Coluna do Gustavo: Um fracassado

Tenho um conhecido que gosta de ressaltar como ele é um fracassado. Quando alguém busca se aconselhar com ele, a primeira coisa que ouve é um relato de suas falhas. Na verdade, ele é muito bem-sucedido, tanto profissional, atuando como advogado em seu próprio escritório, quanto pessoalmente, desfrutando de um casamento feliz e da saúde dos seus filhos gêmeos recém-nascidos. Em seus conselhos, as experiências malsucedidas são encaradas como etapas para alcançar um objetivo. Por exemplo, esses dias, o questionei como mantém a motivação em tempos difíceis. Ele perguntou se eu queria a resposta curta ou a resposta longa.

— A longa — respondi.

Ele voltou no tempo e narrou seu último semestre da faculdade de Direito, quando precisava apresentar seu trabalho de conclusão de curso, passar em todas as cadeiras, entregar um bom desempenho no escritório onde estagiava (para ser efetivado) e estudar para a prova da OAB. Percebendo o quanto seria difícil se dedicar a tudo isso, priorizou se formar, sabendo que de nada adiantaria agradar o chefe e não a banca de avaliação, bem como que de nada adiantaria ter a carteira da Ordem e não um diploma.

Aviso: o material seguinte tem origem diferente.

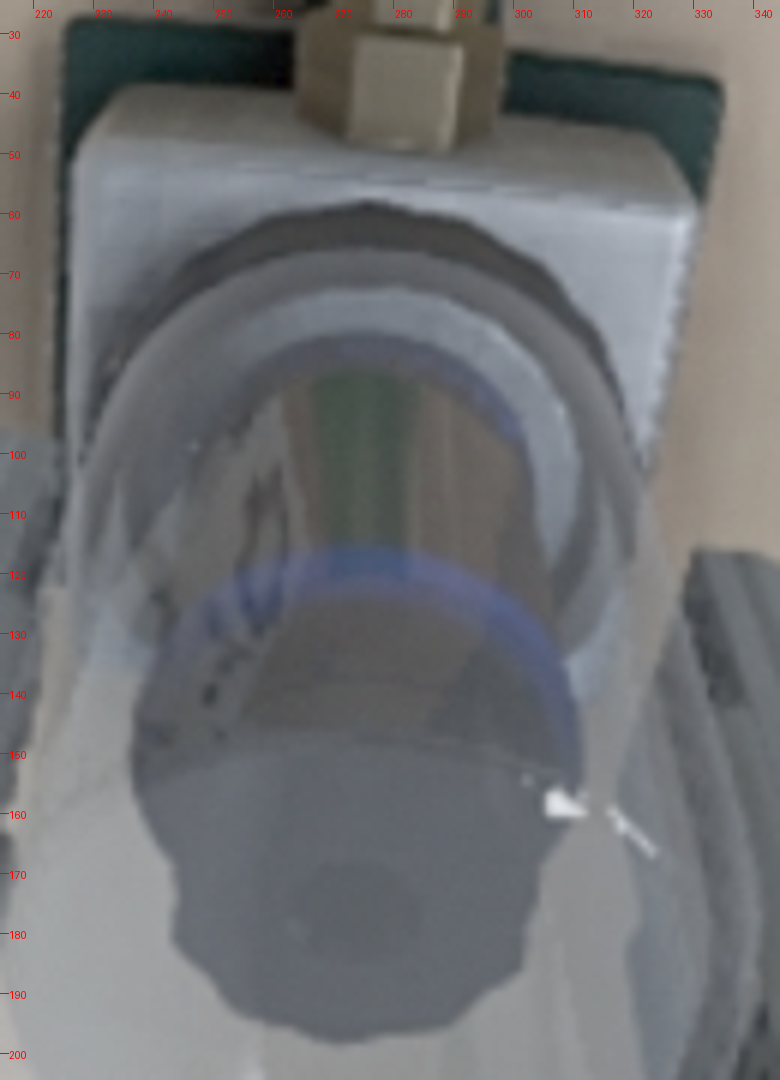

O plano estava traçado, mas, para agravar a situação, um imprevisto positivo ocorrera. Com a atenção voltada ao trabalho de conclusão e às disciplinas da faculdade, não estudou nada para a primeira fase da prova da Ordem, tendo a feito apenas para ver como se sairia. Para sua surpresa, passou. A vida mudara seus planos. Como não queria desperdiçar a oportunidade, se dedicou muito para a segunda fase, achando que conseguiria, em apenas um semestre, apresentar o TCC, se formar, pegar sua carteira de advogado e ser efetivado. Não preciso dizer que, durante aquele período, não teve muito tempo livre. Seu longo relacionamento com a namorada foi o mais comprometido.

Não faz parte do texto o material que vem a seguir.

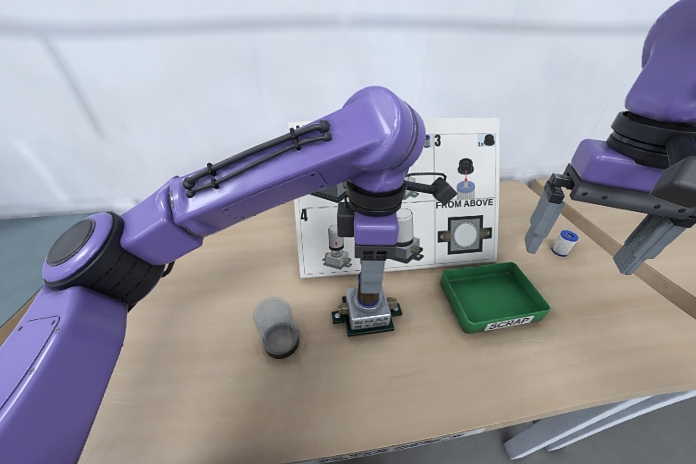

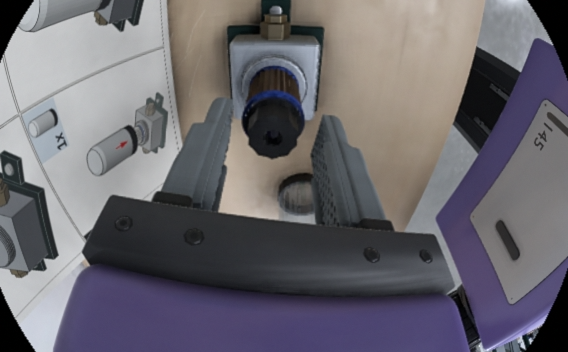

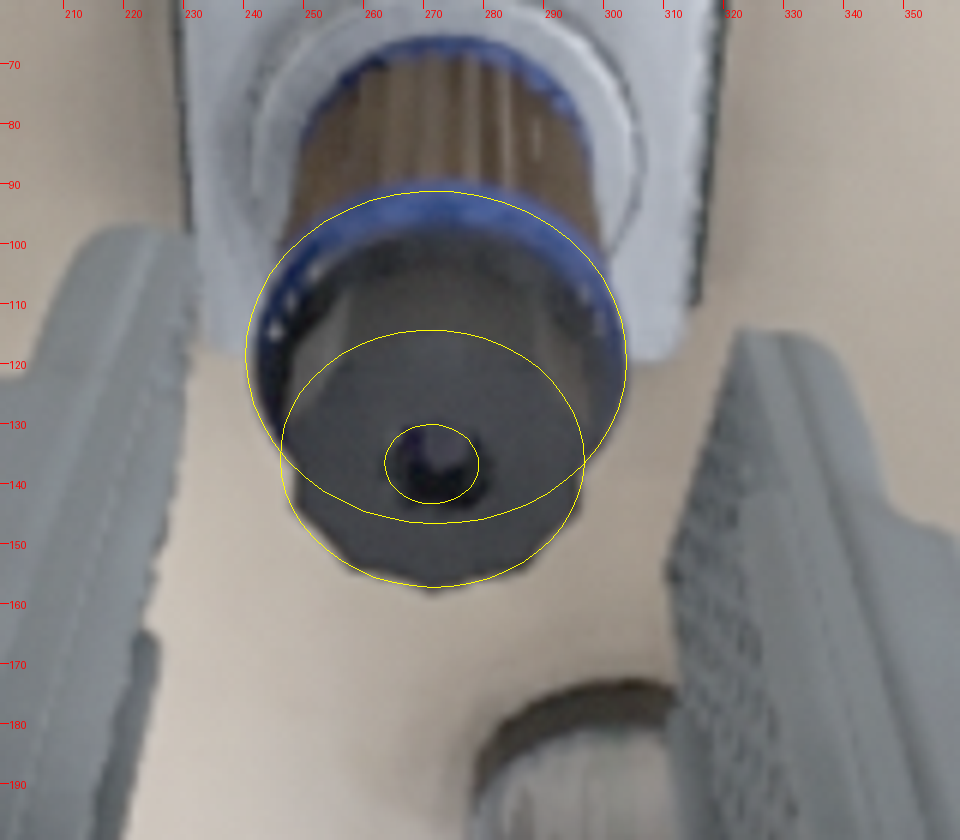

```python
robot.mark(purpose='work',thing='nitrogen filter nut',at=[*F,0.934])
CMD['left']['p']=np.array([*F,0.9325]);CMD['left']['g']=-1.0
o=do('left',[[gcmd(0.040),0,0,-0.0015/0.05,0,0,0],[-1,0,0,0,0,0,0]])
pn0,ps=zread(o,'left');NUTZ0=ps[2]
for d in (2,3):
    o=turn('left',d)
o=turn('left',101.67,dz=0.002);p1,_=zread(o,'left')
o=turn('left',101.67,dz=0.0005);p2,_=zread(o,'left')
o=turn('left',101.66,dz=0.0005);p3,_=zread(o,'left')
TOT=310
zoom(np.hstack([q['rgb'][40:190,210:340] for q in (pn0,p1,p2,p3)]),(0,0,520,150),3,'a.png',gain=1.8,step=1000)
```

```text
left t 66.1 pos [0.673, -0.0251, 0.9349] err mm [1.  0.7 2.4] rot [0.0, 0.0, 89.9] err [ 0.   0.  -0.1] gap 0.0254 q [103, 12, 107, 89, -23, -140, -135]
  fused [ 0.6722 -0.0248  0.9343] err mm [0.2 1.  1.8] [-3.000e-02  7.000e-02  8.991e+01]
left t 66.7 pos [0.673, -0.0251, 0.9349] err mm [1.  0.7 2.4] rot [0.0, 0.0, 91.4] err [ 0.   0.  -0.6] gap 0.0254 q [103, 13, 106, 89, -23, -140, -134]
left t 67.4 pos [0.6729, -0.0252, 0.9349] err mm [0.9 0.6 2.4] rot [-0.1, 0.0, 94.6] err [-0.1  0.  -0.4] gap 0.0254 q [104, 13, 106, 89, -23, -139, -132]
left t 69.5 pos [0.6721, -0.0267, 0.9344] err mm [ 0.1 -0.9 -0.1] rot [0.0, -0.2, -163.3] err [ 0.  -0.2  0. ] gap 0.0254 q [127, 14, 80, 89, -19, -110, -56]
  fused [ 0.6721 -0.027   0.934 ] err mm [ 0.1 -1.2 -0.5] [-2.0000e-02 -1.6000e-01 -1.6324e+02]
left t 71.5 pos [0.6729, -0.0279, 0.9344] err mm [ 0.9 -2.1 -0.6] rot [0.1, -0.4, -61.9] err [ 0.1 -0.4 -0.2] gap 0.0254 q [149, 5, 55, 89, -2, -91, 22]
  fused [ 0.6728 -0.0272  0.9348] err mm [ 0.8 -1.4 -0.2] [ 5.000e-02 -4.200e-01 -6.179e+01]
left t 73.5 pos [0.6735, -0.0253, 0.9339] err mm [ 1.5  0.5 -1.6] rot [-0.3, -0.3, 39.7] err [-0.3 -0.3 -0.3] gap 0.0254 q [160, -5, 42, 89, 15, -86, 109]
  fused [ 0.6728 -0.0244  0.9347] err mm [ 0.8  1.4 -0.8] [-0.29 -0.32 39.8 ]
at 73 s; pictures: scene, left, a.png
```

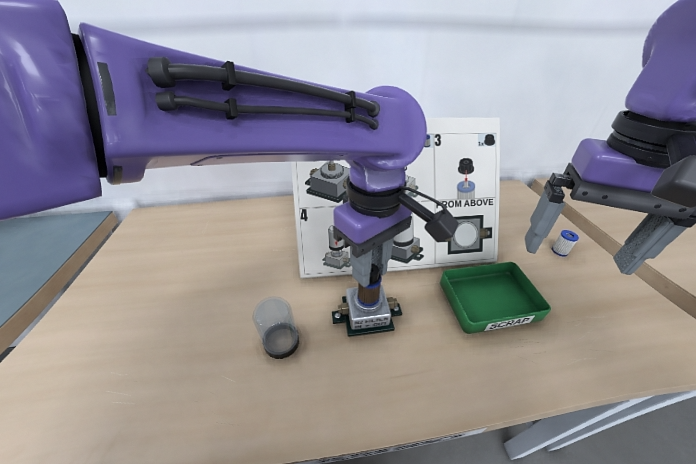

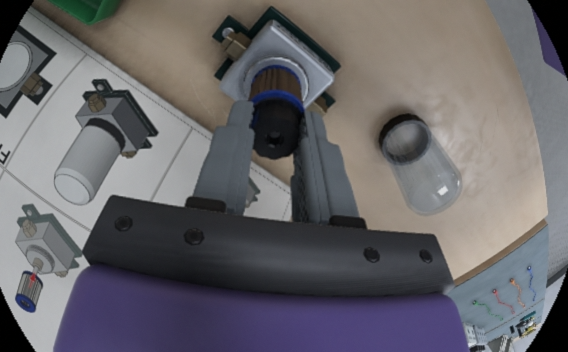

Ao final do ano, seu trabalho de conclusão foi aprovado e ele se formou, mas não passou na segunda fase da OAB e não pôde ser contratado como advogado. Um fracasso. Nas duas próximas edições da prova, houve recordes de reprovação, estando ele na lista dos reprovados. Mais dois fracassos. Somente um ano depois, na quarta tentativa, quando sua vida estava resumida a estudar, estudar e estudar, passou. Mas, para isso, negligenciou a companheira e o trabalho. Ao receber a carteira de advogado, não tinha mais uma namorada nem a vaga no antigo escritório.

Ele deixara de ser um universitário, com estágio e em um relacionamento sério, para se tornar um formado, desempregado e sem ninguém. Um completo fracassado, dizia. Contudo, ele também disse que de nada adiantaria ficar desmotivado naquela situação e que, hoje, ele sabe que só teve coragem de abrir seu escritório porque foi despedido daquele, e que só conheceu sua esposa e teve os amados filhos porque o antigo relacionamento acabou. Depois desta longa narrativa, perguntei qual seria a resposta curta para se manter motivado em momentos difíceis, ao que ele respondeu:

— Não existe “não deu certo”. Só existe “não deu certo ainda”.